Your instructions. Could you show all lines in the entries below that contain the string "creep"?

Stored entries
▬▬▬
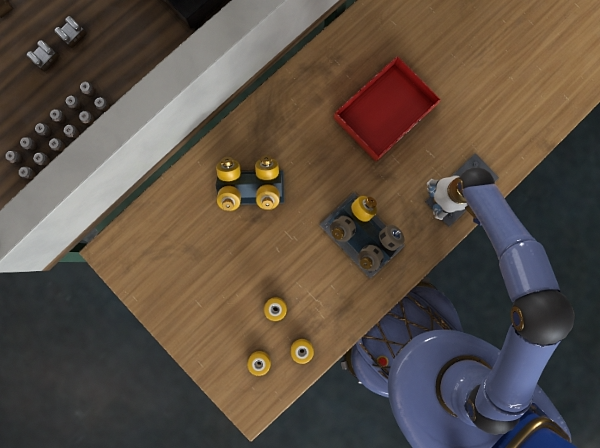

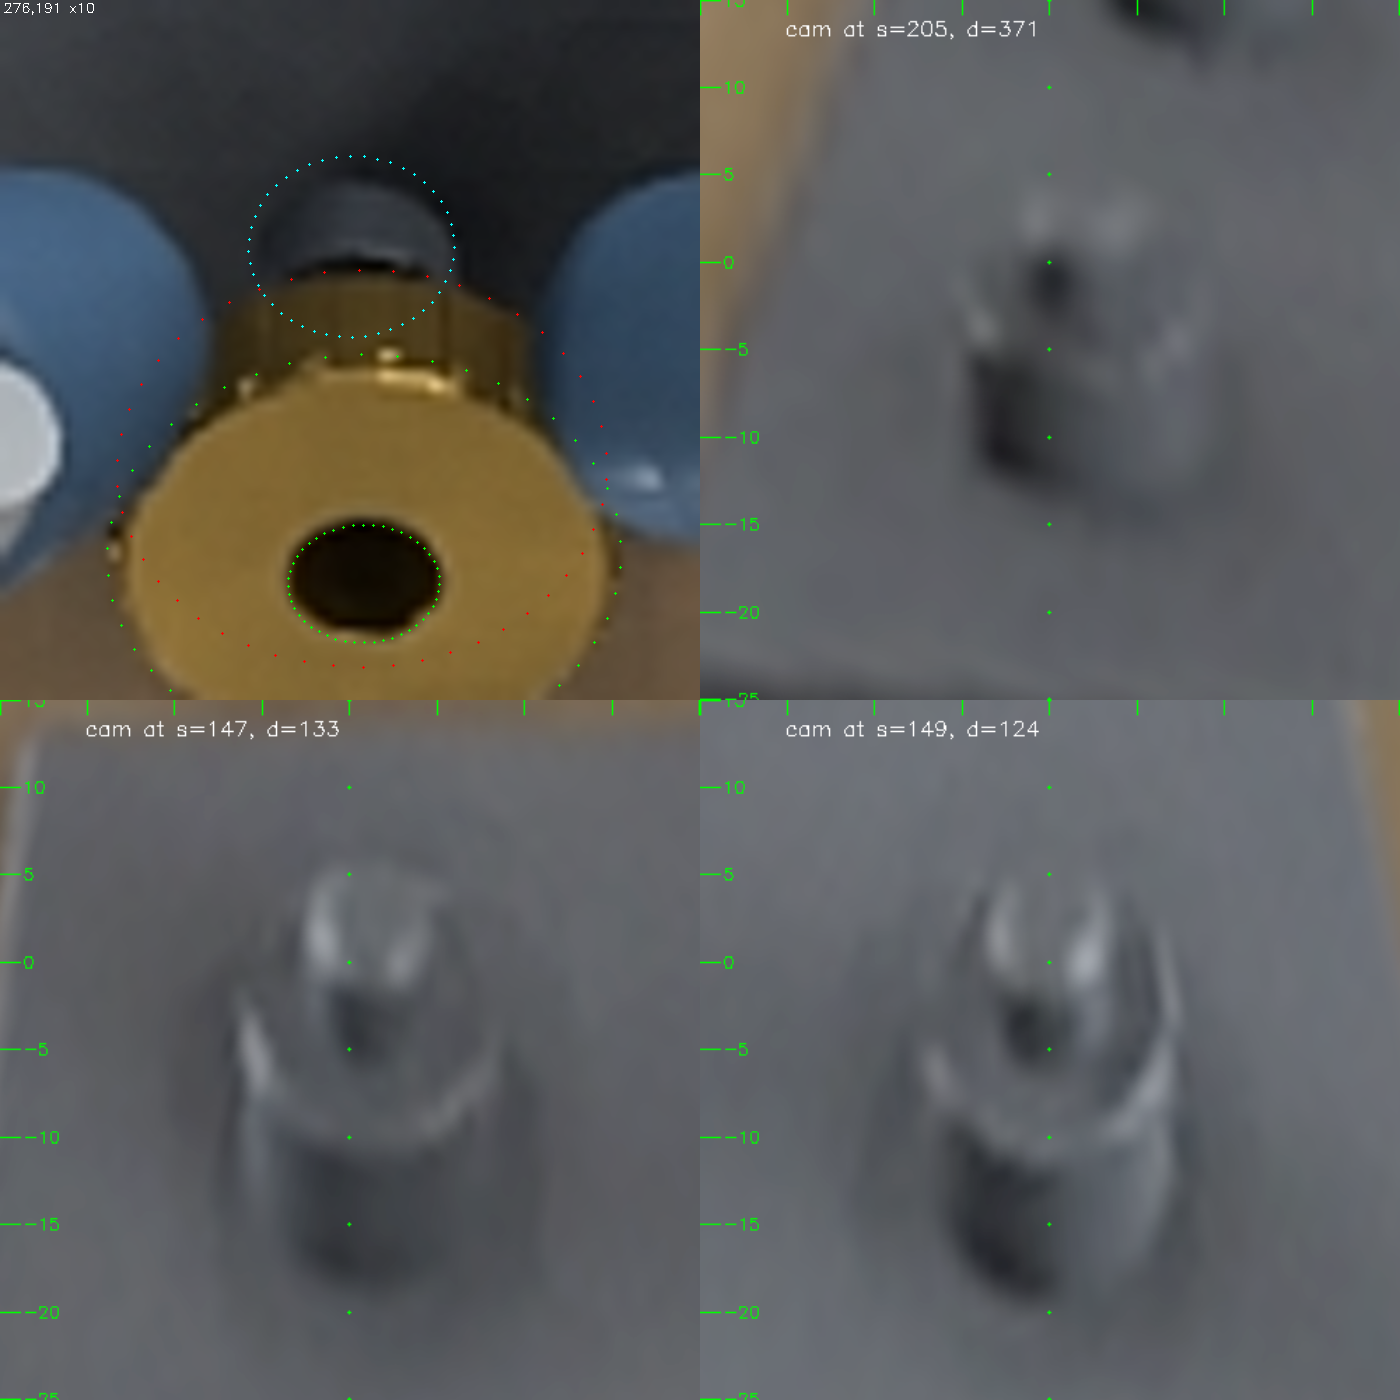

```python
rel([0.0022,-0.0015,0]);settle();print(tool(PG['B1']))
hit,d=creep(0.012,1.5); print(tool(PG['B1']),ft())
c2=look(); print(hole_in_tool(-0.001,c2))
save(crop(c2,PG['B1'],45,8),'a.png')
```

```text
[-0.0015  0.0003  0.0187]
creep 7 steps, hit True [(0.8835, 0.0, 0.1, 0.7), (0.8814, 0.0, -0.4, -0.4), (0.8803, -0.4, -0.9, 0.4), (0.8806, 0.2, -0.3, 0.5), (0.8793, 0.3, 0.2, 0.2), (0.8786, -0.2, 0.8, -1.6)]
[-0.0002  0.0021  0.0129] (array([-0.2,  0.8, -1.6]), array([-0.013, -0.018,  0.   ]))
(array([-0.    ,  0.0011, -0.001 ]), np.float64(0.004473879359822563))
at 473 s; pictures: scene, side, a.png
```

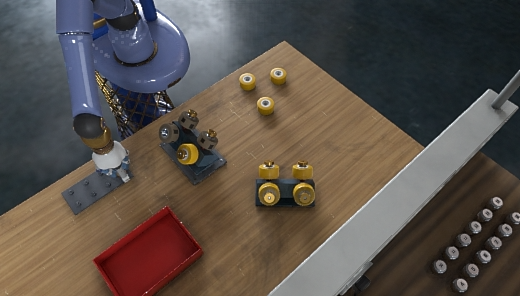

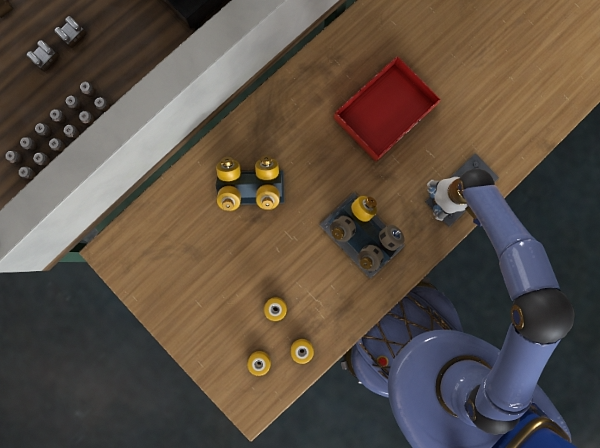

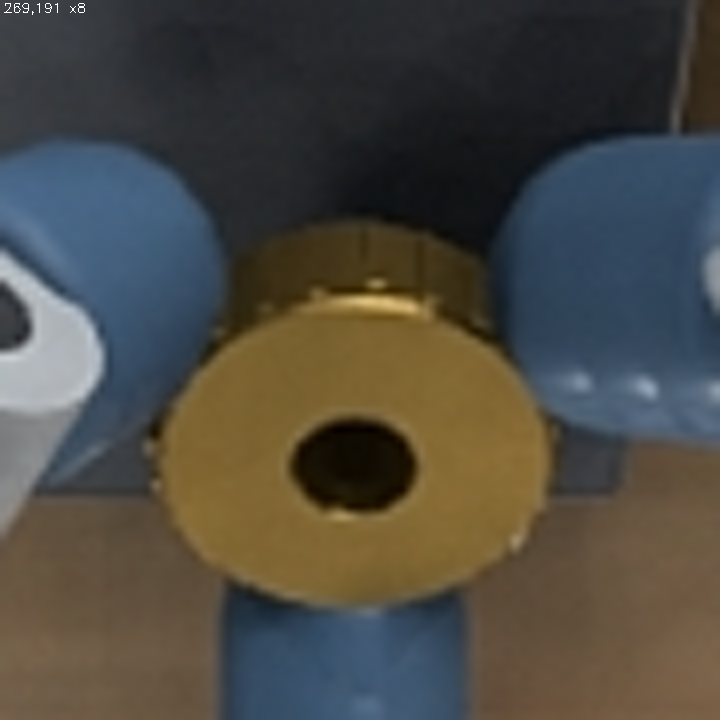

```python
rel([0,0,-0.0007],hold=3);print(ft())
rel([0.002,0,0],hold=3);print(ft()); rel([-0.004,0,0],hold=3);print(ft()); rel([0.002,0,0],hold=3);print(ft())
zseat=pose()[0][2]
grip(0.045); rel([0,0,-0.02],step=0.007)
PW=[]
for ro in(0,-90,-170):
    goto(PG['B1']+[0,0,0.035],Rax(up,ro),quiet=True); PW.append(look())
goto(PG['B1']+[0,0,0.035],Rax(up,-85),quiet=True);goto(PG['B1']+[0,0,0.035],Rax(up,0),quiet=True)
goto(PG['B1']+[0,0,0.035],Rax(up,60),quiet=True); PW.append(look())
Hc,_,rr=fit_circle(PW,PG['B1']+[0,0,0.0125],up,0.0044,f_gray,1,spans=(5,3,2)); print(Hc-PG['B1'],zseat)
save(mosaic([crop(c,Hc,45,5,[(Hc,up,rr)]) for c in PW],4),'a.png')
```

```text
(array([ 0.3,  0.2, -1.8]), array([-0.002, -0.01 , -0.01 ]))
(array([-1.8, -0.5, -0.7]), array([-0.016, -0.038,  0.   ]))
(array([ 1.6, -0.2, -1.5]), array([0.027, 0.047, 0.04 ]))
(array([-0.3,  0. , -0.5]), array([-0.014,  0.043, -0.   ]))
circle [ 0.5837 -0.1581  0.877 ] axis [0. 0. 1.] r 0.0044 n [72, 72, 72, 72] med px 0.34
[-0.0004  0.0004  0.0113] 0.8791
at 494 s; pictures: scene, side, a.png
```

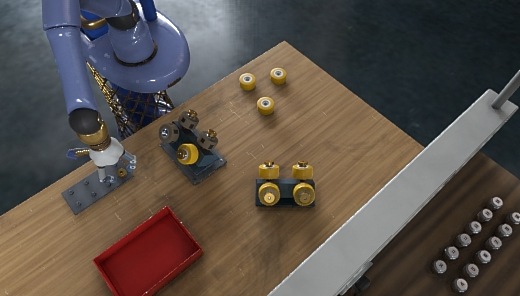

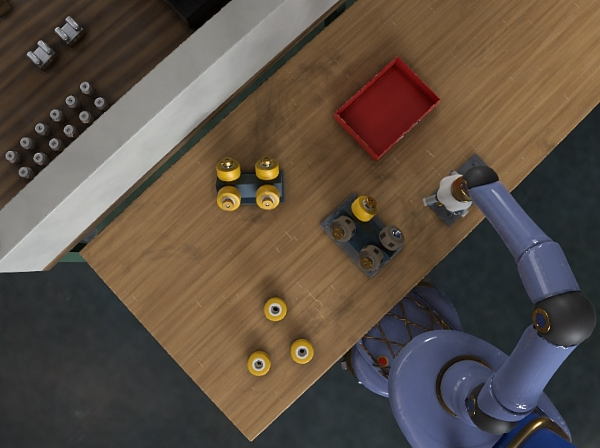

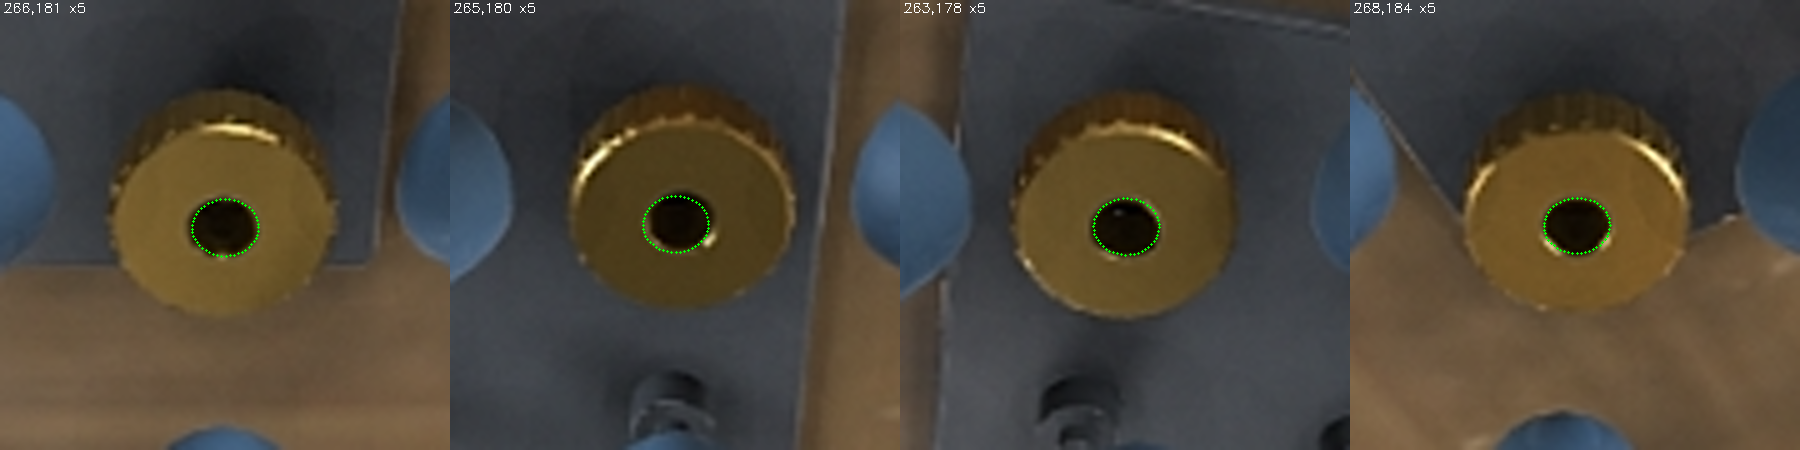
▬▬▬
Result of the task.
hit,d=creep(0.012,1.5); print(tool(PG['B1']),ft())
creep 7 steps, hit True [(0.8835, 0.0, 0.1, 0.7), (0.8814, 0.0, -0.4, -0.4), (0.8803, -0.4, -0.9, 0.4), (0.8806, 0.2, -0.3, 0.5), (0.8793, 0.3, 0.2, 0.2), (0.8786, -0.2, 0.8, -1.6)]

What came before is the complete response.